They have better visualisation and can express their thoughts more candidly, says Kutti Revathi. On what made her choose the domain, she says, "a woman’s desires have often been looked down upon.
From a student of ancient science Siddha Medicine and Surgery to a poet, writer, feminist cum screenplay-writer, Kutti Revathi has no regrets as far as her love for writing is concerned.
For the past 15 years, her theories of women’s sexuality and their muted sufferings in varied degrees have drawn mixed emotions. The Tamil writer spoke to The Hindu when she was here in the city to participate in a two-day North-East and Southern Writers meet organised by Sahitya Akademi.
On what made her choose the domain, she says, “a woman’s desires have often been looked down upon. Apparently, there is a wide scope of losing her identity while meeting her man’s needs. As a writer, this is where I want to keep my focus on.”
Her second anthology of poems titled ‘Mulaigal’ (breasts) has evoked critical acclaim. Ever since its release in 2001, she has been flooded with criticism and threats. However, she is happy for one reason. “I initiated the trend of writing about woman’s sensuality. Today, I feel happy that many women follow suit and are open to expressing their thoughts,” she says.

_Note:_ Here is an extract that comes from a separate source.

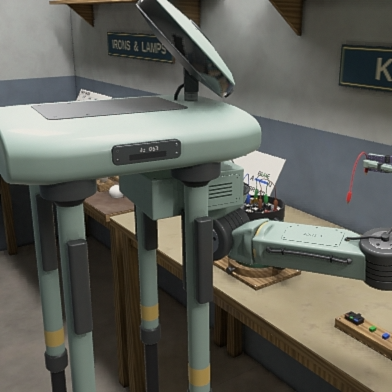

In a competitive world of creative writing, Revathi believes every person has his or her own space. “Even if 20 writers weave a story on a similar topic, I am sure the content differs from person to person. But you have to wage a lone battle to make yourself heard,” the writer says.
She says women are better storytellers. “I think every woman should explore the creative domain as she has better visualisation and can express her thoughts more candidly,” she says.
Ms. Revathi has so far written eight anthologies of poetry, three non-fictional novels and a few short stories. Her dream is to direct a film with her own script. “One screenplay is ready which I intend to direct this year. However, I will not stop writing as long as I have something to communicate on caste, gender discrimination and woman’s preferences,” she adds.